Duale is not your ordinary Jubilee MP but a Deputy President William Ruto ally with formidable clout of his own, meaning it can be safely concluded he occupies a special position in Ruto’s 2022 game plan.
It is also instructive that the boot was planted on Duale’s backside as the Ruto faction of the ruling party was getting gutsy to the extent of opening a parallel office for the splinter now styled as Jubilee-Asili.
Indications that removing Duale was not going to a be a stroll in the park surfaced when North Eastern leaders under the auspices of the Pastoralists Parliamentary Group and led by Garissa Senator Yusuf Haji called a press conference during which they made a strong case for his retention.
Mr Haji packs considerable political muscle. He is the Chairman of the Building Bridges Initiative (BBI) which suggests a closeness of ties with the president and the attendant level of trust given that BBI will, most likely, culminate in a national referendum where support from regional blocs cannot be taken for granted.

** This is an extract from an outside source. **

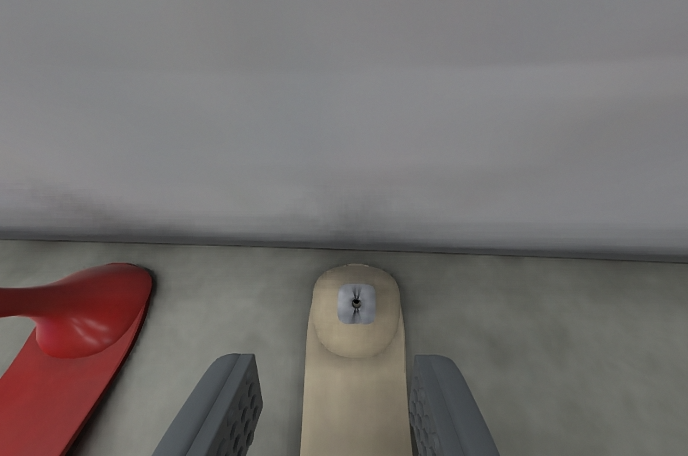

Mr Haji is also the father of Director of Public Prosecutions Noordin Haji.
Interestingly, when the purge on Jubilee rebel senators and MPs gathered pace, President Uhuru’s Mr Fixer David Murathe indicated that Duale would be spared the guillotine.
But as Murathe sounded Duale-friendly COTU Secretary-General Francis Atwoli, who is playing a crucial role in the Jubilee surgery in spite of being a Kanu member, was making it clear that Duale had to go for the clear-out to be complete.
Now that Duale is gone, observers will be interested in what sort of carrot President Uhuru offers Mr Duale’s constituency considering the kind of support the MP delivered to the original Jubilee Party.
Mr Kimunya, an experienced politician and highly knowledgeable in financial matters in his own right will be hard-pressed to match Duale’s organizational prowess in driving government agenda in the National Assembly.
Married from an influential Somali family, Duale has been in parliament since 2007 when he was elected on Orange Democratic Movement ticket. He switched parties in 2013 to Ruto’s United Republican Party and won. In 2017 he was elected for the third time, this time as a Jubilee Party candidate.